Скрипач воспринял предложение Ита остаться дома с радостью — оказывается, он и сам про подобное думал, но предложить не рисковал, все-таки работы много. Они наскоро позавтракали, Скрипач залез в шкаф, чтобы проверить запасы (которых почти не осталось), скинул в Саприи и на таможню заказы на доставку — только на этот раз не готовых продуктов, а нормальных, и они решили в первую очередь пройтись по дому, и прикинуть, что в принципе можно убрать.
Комнаты Ри и Джессики, разумеется, трогать не стали; сперва прошли в гостевую, которую занимали Эри и Саб. Особого бардака нет, потому что Эри все-таки складывает вещи на свои места, но на кровати Саба, разумеется, валяется скомканное одеяло (лентяй), а под кроватью — склад обуви, потому что зимнюю обувь Саб, разумеется, и не упаковал, и никуда не спрятал.
— Позорище, — констатировал Скрипач. — Ит, сделаешь?
— Сделаю, — откликнулся Ит. — О, смотри, та самая свечка.
Он сейчас стоял у окна, разглядывая подоконник. Конечно, в этой комнате они сто раз бывали, но присматриваться особенно обычно оказывалось некогда. Бывали, когда надо было разбудить, например. Заглянули — убежали.
— Бумажка какая-то под ней, — Скрипач подошел поближе. — И что-то написано.
— Рыжий, не трогай, это нехорошо, — покачал головой Ит. — Так, тут, в общем и целом, порядок, ботинки только убрать, и очистку запустить.
— Подожди. Ты извини, но я уже прочел, для этого бумажку трогать не надо, — сообщил Скрипач. — Там всего-то написано, что это заметка себе, чтобы не забыть — она пишет, когда потеряла свечу, и когда нашла. Получается, ей был двадцать один год.
— И что с того? — пожал плечами Ит.
— Вот именно что ничего, и зачем тогда про это писать? — резонно спросил Скрипач. — Давай все-таки посмотрим.
— Делай, как знаешь, но я бы не стал, — покачал головой Ит.
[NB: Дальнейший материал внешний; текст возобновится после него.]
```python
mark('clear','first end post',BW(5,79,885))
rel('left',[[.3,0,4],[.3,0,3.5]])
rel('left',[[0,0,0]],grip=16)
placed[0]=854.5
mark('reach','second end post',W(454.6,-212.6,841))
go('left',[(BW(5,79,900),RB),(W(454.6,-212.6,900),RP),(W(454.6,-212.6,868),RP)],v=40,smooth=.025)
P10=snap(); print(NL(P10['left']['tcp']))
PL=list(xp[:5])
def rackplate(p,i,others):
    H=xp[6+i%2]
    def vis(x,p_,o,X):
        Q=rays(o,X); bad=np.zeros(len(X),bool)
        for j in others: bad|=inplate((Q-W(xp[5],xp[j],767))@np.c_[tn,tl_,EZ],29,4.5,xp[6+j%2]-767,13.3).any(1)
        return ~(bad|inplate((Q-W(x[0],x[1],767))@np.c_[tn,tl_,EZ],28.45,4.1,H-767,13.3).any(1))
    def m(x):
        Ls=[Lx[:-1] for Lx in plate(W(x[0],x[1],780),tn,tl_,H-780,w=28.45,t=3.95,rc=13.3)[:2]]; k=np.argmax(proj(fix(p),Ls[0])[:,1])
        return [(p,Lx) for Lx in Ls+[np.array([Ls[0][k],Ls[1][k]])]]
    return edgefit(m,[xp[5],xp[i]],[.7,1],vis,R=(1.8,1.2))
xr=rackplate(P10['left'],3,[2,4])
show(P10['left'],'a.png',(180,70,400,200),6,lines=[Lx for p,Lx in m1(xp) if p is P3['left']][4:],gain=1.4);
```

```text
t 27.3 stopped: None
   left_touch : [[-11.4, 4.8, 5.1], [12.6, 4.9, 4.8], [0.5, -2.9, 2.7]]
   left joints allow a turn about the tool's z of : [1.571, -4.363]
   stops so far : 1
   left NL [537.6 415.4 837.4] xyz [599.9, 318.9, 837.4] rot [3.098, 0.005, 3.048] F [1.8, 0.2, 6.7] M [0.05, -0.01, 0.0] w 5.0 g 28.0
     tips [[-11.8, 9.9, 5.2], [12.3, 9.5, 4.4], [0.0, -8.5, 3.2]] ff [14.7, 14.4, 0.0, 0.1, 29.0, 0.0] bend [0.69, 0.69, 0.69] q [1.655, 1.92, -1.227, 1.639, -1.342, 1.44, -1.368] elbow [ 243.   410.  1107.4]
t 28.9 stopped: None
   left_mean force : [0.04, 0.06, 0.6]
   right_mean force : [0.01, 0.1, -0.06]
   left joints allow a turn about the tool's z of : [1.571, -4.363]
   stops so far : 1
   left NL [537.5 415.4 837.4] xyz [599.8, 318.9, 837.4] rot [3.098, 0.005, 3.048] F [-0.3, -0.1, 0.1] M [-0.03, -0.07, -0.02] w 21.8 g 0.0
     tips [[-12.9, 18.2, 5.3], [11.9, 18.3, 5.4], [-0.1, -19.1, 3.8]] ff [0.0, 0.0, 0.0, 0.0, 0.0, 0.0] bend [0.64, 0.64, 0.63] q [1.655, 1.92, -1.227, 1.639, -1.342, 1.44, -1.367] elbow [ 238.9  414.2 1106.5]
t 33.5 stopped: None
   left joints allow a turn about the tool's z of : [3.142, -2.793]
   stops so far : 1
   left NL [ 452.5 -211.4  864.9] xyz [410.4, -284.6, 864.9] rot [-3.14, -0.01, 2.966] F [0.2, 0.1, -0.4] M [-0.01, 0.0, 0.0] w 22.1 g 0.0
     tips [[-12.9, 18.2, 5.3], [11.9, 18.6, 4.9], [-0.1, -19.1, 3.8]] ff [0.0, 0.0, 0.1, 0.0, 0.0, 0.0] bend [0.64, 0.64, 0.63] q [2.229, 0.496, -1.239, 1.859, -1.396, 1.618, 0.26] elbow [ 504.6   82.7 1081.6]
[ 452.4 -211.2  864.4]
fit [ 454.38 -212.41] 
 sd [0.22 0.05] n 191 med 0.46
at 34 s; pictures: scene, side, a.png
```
— Погоди… Ой, блин, так вот в чем дело… Ит, она про маму пишет. Себе. Или не только себе, не понял. «Причиной моей страшной ссоры с мамой стала эта несчастная свечка, кусок парафина и фитиль. Я была очень плохой дочерью, и я страшно виновата перед мамой — в том, что повысила на нее голос, и в том, что родному человеку, единственному в мире родному человеку предпочла в тот момент тех, кто меня предал и бросил. Я по сей день ощущаю вину, и, наверное, буду ощущать ее всегда — потому что поругаться с мамой из-за свечного огарка было гадостью, подлостью, скотством, равно как и обвинить её в том, чего она не делала. Эта свечка заставила меня задуматься о том, верно ли я поступила — и поступаю сейчас. И о том, на что я готова, чтобы добиться цели, к которой шла многие годы. Глядя на свечку, я думаю о Джессике, которую, правда, никогда не видела, но о поступке которой хорошо знаю от других — и невольно сравниваю себя с ней. Что лучше, что хуже — ни за что накричать на маму, или ни за что убить кого-то, кто тебе верит? Или эти поступки, по сути, равноценны? Ведь мотивация у них одна и та же… Я должна как-то определиться, увидеть грань, я не должна превратиться в слепую, как это произошло с ней, мне надо научиться понимать…»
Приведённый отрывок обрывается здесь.